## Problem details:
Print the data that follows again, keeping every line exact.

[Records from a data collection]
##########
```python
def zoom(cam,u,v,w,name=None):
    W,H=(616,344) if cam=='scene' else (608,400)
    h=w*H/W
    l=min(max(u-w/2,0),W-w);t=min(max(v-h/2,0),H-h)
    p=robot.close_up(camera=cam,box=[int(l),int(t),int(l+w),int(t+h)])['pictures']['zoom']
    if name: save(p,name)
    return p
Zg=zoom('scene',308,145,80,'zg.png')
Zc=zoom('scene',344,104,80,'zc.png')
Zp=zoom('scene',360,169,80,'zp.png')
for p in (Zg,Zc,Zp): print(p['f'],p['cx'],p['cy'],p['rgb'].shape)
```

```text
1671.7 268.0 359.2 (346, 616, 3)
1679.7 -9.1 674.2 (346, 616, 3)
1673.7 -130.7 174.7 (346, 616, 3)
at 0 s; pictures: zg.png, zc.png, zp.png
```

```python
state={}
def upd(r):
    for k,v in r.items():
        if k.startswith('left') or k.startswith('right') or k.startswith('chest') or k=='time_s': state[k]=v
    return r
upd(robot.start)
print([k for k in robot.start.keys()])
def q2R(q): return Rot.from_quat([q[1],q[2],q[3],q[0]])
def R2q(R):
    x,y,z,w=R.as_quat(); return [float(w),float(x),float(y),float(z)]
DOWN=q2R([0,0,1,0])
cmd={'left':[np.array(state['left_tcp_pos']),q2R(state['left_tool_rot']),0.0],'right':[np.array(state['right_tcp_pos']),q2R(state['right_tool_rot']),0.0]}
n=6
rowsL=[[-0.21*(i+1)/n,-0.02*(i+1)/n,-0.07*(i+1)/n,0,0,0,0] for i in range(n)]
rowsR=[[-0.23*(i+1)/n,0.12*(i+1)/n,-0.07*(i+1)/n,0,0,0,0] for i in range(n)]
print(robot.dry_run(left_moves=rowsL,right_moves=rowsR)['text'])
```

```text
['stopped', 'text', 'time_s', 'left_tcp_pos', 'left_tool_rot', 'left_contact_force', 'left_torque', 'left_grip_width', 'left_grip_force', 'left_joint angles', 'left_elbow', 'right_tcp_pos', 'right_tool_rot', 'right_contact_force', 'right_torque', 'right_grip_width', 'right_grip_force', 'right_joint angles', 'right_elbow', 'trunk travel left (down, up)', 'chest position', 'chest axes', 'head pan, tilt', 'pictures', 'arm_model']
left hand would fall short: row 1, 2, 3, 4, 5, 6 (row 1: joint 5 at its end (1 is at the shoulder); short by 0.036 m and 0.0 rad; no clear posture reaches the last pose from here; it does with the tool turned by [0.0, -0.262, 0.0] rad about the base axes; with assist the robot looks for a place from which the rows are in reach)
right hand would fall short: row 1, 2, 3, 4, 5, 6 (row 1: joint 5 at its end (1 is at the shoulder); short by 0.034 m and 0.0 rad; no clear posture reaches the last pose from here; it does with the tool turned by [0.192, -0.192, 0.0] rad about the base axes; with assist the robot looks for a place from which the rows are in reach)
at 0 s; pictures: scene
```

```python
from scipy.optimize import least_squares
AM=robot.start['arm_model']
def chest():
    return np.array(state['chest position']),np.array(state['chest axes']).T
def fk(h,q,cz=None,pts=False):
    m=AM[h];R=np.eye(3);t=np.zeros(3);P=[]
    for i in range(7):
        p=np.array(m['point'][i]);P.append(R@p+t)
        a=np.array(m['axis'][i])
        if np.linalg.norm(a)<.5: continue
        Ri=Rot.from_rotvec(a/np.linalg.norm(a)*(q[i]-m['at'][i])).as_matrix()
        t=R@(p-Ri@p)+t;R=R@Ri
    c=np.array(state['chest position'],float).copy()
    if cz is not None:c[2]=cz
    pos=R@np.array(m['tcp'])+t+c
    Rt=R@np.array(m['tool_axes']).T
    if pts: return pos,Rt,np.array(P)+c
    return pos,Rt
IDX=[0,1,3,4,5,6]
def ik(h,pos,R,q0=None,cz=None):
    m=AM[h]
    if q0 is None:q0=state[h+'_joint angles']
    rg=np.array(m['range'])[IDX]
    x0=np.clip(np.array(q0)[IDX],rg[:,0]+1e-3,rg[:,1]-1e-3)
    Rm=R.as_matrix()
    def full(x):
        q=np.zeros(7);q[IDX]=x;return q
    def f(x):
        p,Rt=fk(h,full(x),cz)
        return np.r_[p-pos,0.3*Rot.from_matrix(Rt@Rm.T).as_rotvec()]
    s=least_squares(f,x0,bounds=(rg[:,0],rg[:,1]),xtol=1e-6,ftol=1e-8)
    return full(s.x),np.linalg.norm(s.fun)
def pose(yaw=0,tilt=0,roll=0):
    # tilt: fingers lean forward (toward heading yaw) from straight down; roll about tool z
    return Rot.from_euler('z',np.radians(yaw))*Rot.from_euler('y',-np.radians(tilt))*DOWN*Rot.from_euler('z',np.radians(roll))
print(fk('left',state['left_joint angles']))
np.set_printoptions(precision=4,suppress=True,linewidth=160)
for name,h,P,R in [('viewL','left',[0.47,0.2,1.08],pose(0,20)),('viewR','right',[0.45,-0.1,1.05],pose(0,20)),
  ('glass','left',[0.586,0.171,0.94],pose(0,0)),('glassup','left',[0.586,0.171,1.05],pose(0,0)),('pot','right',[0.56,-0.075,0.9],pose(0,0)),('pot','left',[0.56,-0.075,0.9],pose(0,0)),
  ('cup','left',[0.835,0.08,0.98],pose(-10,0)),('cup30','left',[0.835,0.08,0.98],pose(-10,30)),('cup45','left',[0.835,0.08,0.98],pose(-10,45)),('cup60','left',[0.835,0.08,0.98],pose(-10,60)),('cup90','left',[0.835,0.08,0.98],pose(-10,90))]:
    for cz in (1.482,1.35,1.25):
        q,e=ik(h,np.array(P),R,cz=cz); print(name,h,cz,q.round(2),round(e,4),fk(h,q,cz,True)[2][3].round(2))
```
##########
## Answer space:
```python
def zoom(cam,u,v,w,name=None):
    W,H=(616,344) if cam=='scene' else (608,400)
    h=w*H/W
    l=min(max(u-w/2,0),W-w);t=min(max(v-h/2,0),H-h)
    p=robot.close_up(camera=cam,box=[int(l),int(t),int(l+w),int(t+h)])['pictures']['zoom']
    if name: save(p,name)
    return p
Zg=zoom('scene',308,145,80,'zg.png')
Zc=zoom('scene',344,104,80,'zc.png')
Zp=zoom('scene',360,169,80,'zp.png')
for p in (Zg,Zc,Zp): print(p['f'],p['cx'],p['cy'],p['rgb'].shape)
```

```text
1671.7 268.0 359.2 (346, 616, 3)
1679.7 -9.1 674.2 (346, 616, 3)
1673.7 -130.7 174.7 (346, 616, 3)
at 0 s; pictures: zg.png, zc.png, zp.png
```

```python
state={}
def upd(r):
    for k,v in r.items():
        if k.startswith('left') or k.startswith('right') or k.startswith('chest') or k=='time_s': state[k]=v
    return r
upd(robot.start)
print([k for k in robot.start.keys()])
def q2R(q): return Rot.from_quat([q[1],q[2],q[3],q[0]])
def R2q(R):
    x,y,z,w=R.as_quat(); return [float(w),float(x),float(y),float(z)]
DOWN=q2R([0,0,1,0])
cmd={'left':[np.array(state['left_tcp_pos']),q2R(state['left_tool_rot']),0.0],'right':[np.array(state['right_tcp_pos']),q2R(state['right_tool_rot']),0.0]}
n=6
rowsL=[[-0.21*(i+1)/n,-0.02*(i+1)/n,-0.07*(i+1)/n,0,0,0,0] for i in range(n)]
rowsR=[[-0.23*(i+1)/n,0.12*(i+1)/n,-0.07*(i+1)/n,0,0,0,0] for i in range(n)]
print(robot.dry_run(left_moves=rowsL,right_moves=rowsR)['text'])
```

```text
['stopped', 'text', 'time_s', 'left_tcp_pos', 'left_tool_rot', 'left_contact_force', 'left_torque', 'left_grip_width', 'left_grip_force', 'left_joint angles', 'left_elbow', 'right_tcp_pos', 'right_tool_rot', 'right_contact_force', 'right_torque', 'right_grip_width', 'right_grip_force', 'right_joint angles', 'right_elbow', 'trunk travel left (down, up)', 'chest position', 'chest axes', 'head pan, tilt', 'pictures', 'arm_model']
left hand would fall short: row 1, 2, 3, 4, 5, 6 (row 1: joint 5 at its end (1 is at the shoulder); short by 0.036 m and 0.0 rad; no clear posture reaches the last pose from here; it does with the tool turned by [0.0, -0.262, 0.0] rad about the base axes; with assist the robot looks for a place from which the rows are in reach)
right hand would fall short: row 1, 2, 3, 4, 5, 6 (row 1: joint 5 at its end (1 is at the shoulder); short by 0.034 m and 0.0 rad; no clear posture reaches the last pose from here; it does with the tool turned by [0.192, -0.192, 0.0] rad about the base axes; with assist the robot looks for a place from which the rows are in reach)
at 0 s; pictures: scene
```

```python
from scipy.optimize import least_squares
AM=robot.start['arm_model']
def chest():
    return np.array(state['chest position']),np.array(state['chest axes']).T
def fk(h,q,cz=None,pts=False):
    m=AM[h];R=np.eye(3);t=np.zeros(3);P=[]
    for i in range(7):
        p=np.array(m['point'][i]);P.append(R@p+t)
        a=np.array(m['axis'][i])
        if np.linalg.norm(a)<.5: continue
        Ri=Rot.from_rotvec(a/np.linalg.norm(a)*(q[i]-m['at'][i])).as_matrix()
        t=R@(p-Ri@p)+t;R=R@Ri
    c=np.array(state['chest position'],float).copy()
    if cz is not None:c[2]=cz
    pos=R@np.array(m['tcp'])+t+c
    Rt=R@np.array(m['tool_axes']).T
    if pts: return pos,Rt,np.array(P)+c
    return pos,Rt
IDX=[0,1,3,4,5,6]
def ik(h,pos,R,q0=None,cz=None):
    m=AM[h]
    if q0 is None:q0=state[h+'_joint angles']
    rg=np.array(m['range'])[IDX]
    x0=np.clip(np.array(q0)[IDX],rg[:,0]+1e-3,rg[:,1]-1e-3)
    Rm=R.as_matrix()
    def full(x):
        q=np.zeros(7);q[IDX]=x;return q
    def f(x):
        p,Rt=fk(h,full(x),cz)
        return np.r_[p-pos,0.3*Rot.from_matrix(Rt@Rm.T).as_rotvec()]
    s=least_squares(f,x0,bounds=(rg[:,0],rg[:,1]),xtol=1e-6,ftol=1e-8)
    return full(s.x),np.linalg.norm(s.fun)
def pose(yaw=0,tilt=0,roll=0):
    # tilt: fingers lean forward (toward heading yaw) from straight down; roll about tool z
    return Rot.from_euler('z',np.radians(yaw))*Rot.from_euler('y',-np.radians(tilt))*DOWN*Rot.from_euler('z',np.radians(roll))
print(fk('left',state['left_joint angles']))
np.set_printoptions(precision=4,suppress=True,linewidth=160)
for name,h,P,R in [('viewL','left',[0.47,0.2,1.08],pose(0,20)),('viewR','right',[0.45,-0.1,1.05],pose(0,20)),
  ('glass','left',[0.586,0.171,0.94],pose(0,0)),('glassup','left',[0.586,0.171,1.05],pose(0,0)),('pot','right',[0.56,-0.075,0.9],pose(0,0)),('pot','left',[0.56,-0.075,0.9],pose(0,0)),
  ('cup','left',[0.835,0.08,0.98],pose(-10,0)),('cup30','left',[0.835,0.08,0.98],pose(-10,30)),('cup45','left',[0.835,0.08,0.98],pose(-10,45)),('cup60','left',[0.835,0.08,0.98],pose(-10,60)),('cup90','left',[0.835,0.08,0.98],pose(-10,90))]:
    for cz in (1.482,1.35,1.25):
        q,e=ik(h,np.array(P),R,cz=cz); print(name,h,cz,q.round(2),round(e,4),fk(h,q,cz,True)[2][3].round(2))
```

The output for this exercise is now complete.